Christian González

Personal information
- Full name: Christian Alejandro González Peña
- Date of birth: 1977 (age 47–48)
- Place of birth: Los Ángeles, Chile
- Position: Forward

Senior career*
- Years: Team / Apps / (Gls)
- 1997–2001: Huachipato / 35 / (1)
- 1998–1999: → Malleco Unido (loan)
- 2001: Deportes Concepción
- 2002: Everton /  / (8)
- 2003: Semen Padang /  / (1)
- 2004–2005: PSMS Medan /  / (3)
- 2006: Pelita Jaya
- 2007: Persiku Kudus
- 2012: Sabor Latino (minifootball)
- 2013: Persisko Bangko
- 2014: PSM Makassar
- 2016–2017: Assalam FC
- 2018: Aceh United

= Christian González (footballer) =

Chilean footballer (born 1977)

Christian Alejandro González Peña (born 2 March 1977), known as Christian Alejandro in Indonesia, is a Chilean former professional footballer who played as a forward for clubs in Chile and Asia.

==Career==
Born in Los Ángeles, Chile, González was a Chile youth international and played for Huachipato, Malleco Unido, Deportes Concepción and Everton in his homeland.

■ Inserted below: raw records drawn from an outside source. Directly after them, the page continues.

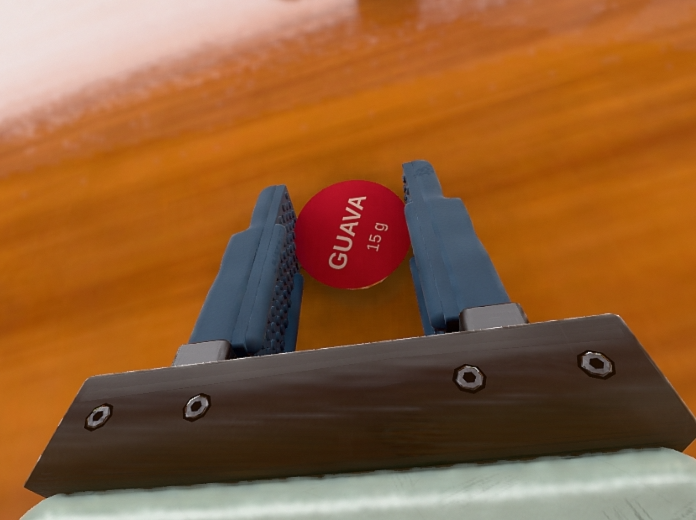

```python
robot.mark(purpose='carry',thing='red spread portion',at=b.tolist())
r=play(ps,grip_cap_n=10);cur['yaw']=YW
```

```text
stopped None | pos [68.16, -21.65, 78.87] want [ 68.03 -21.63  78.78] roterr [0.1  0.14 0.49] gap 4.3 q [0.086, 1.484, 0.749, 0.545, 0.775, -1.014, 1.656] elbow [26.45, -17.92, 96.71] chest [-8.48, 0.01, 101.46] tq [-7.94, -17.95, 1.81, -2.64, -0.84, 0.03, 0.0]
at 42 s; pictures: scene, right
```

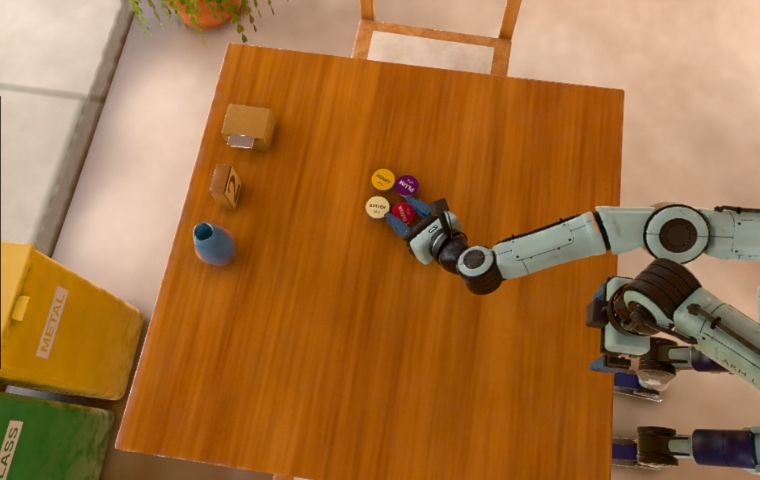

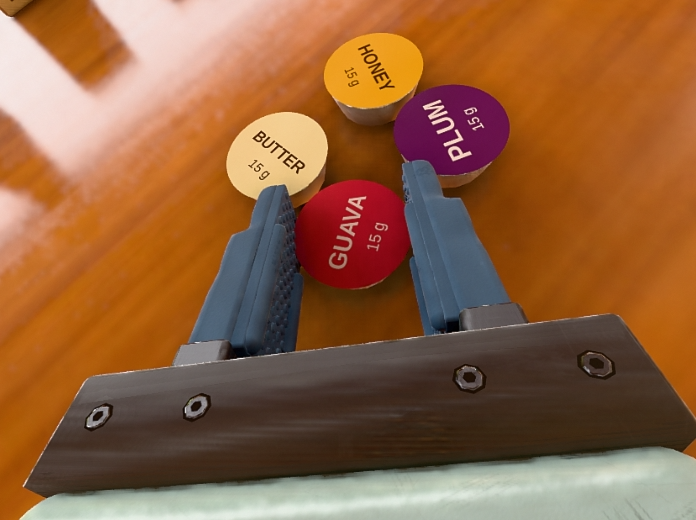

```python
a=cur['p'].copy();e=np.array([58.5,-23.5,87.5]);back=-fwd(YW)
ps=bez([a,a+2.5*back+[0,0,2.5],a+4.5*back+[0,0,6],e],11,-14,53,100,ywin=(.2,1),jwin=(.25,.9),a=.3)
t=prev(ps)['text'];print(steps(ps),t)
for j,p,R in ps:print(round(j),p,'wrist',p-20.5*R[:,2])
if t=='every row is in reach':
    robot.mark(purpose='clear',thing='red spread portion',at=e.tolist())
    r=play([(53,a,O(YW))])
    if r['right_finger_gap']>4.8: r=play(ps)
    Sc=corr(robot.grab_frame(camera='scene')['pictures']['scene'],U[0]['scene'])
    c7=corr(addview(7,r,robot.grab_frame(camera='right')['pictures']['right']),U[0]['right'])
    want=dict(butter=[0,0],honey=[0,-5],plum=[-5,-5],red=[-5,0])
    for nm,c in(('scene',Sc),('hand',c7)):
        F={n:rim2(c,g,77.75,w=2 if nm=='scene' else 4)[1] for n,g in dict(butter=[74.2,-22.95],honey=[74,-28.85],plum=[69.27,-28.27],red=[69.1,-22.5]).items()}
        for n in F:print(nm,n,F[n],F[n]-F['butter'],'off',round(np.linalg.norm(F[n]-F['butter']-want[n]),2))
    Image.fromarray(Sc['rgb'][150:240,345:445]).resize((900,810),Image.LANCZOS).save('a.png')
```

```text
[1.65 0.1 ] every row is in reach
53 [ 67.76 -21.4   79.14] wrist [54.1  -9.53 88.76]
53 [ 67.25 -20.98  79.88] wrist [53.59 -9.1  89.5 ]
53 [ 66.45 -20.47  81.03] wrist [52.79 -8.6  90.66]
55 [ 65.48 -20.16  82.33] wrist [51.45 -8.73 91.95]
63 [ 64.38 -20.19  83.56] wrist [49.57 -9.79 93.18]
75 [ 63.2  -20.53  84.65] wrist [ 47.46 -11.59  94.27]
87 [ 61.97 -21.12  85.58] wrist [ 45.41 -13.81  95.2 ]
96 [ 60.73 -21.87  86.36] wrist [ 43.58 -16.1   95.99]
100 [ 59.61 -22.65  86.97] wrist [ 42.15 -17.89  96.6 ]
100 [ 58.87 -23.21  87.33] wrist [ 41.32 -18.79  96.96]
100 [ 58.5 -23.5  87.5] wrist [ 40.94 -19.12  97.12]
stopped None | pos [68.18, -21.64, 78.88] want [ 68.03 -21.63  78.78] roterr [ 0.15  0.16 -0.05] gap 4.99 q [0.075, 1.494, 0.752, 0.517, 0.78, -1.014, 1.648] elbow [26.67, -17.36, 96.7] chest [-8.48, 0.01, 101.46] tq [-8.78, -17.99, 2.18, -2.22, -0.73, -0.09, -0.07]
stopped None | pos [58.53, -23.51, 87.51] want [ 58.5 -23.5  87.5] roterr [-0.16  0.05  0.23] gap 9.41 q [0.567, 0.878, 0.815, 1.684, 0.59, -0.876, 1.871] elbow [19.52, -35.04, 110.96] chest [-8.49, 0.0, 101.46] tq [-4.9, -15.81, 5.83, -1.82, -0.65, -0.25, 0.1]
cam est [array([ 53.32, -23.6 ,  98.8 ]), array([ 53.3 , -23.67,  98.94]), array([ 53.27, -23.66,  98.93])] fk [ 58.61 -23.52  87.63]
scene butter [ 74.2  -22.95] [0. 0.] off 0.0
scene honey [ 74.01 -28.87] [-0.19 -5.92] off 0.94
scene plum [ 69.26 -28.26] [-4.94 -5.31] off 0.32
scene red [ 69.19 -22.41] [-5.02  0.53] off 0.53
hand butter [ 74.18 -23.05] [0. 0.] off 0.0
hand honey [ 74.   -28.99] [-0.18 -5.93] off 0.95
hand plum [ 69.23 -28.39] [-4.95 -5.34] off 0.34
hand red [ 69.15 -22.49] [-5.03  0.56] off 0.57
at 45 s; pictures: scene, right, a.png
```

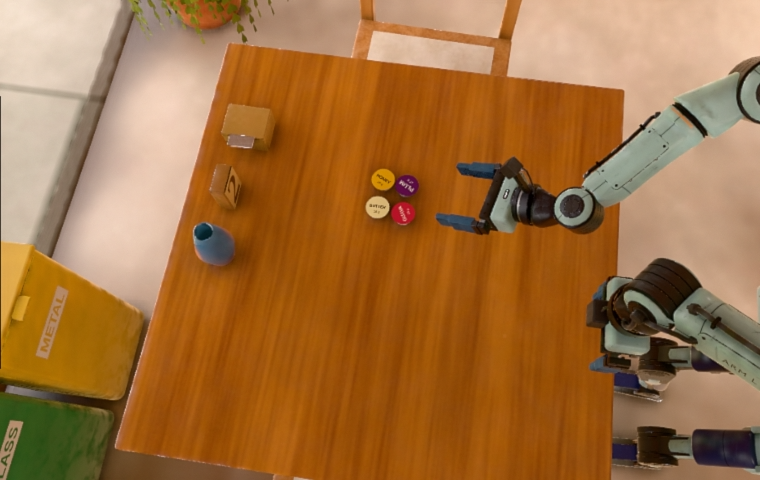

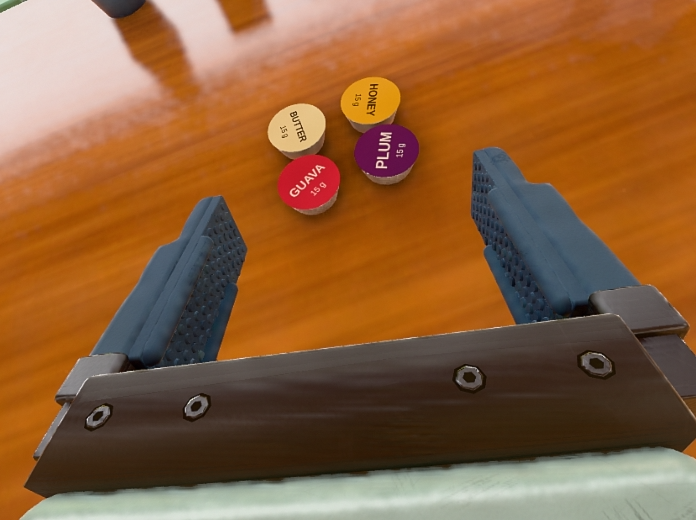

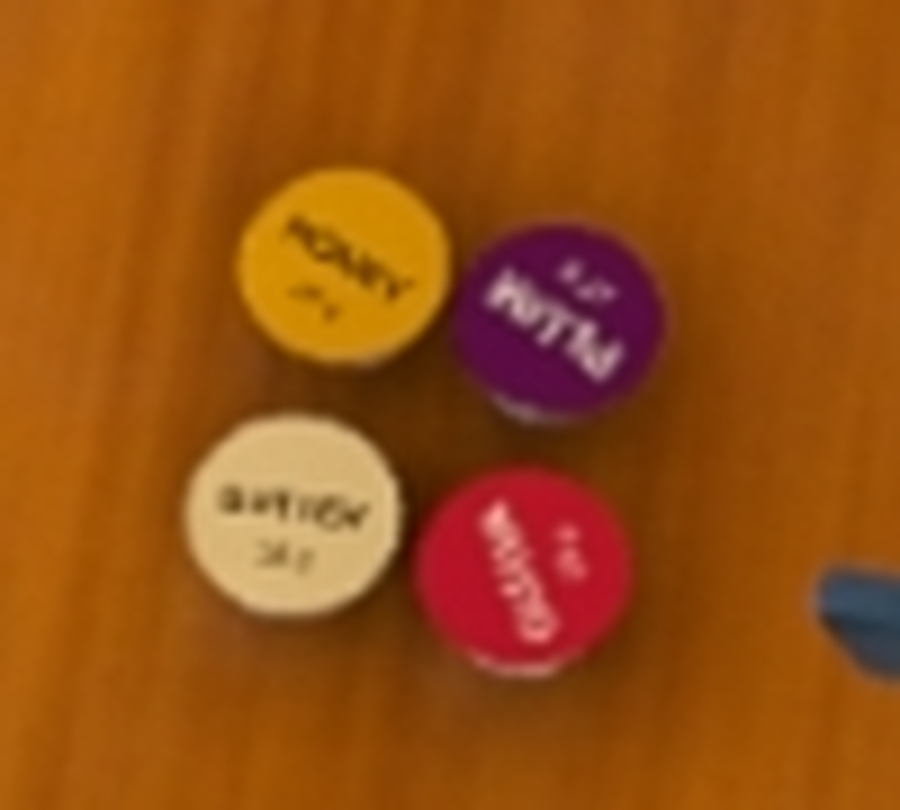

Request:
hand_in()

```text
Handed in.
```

In 2003 he moved to Indonesia, where he had an extensive career playing for Semen Padang, PSMS Medan, Pelita Jaya, Persiku Kudus, Persisko Bangko and PSM Makassar. He also took part of minifootball club Sabor Latino in 2012, becoming the top goalscorer of the team. As a member of PSMS Medan, he won the 2005 Piala Emas Bang Yos (Gold Cup Bang Yos) alongside his compatriots Mario Quiñones, Luis Hicks and Alejandro Tobar. In Persiku Kudus, he coincided with his compatriot Octavio Pozo,

After a stint playing in Thailand, in 2016 he joined Assalam FC in the Liga Futebol Amadora Segunda Divisão thanks to Chilean coach Simón Elissetche, with whom he also returned to Indonesia by joining Aceh United in 2018.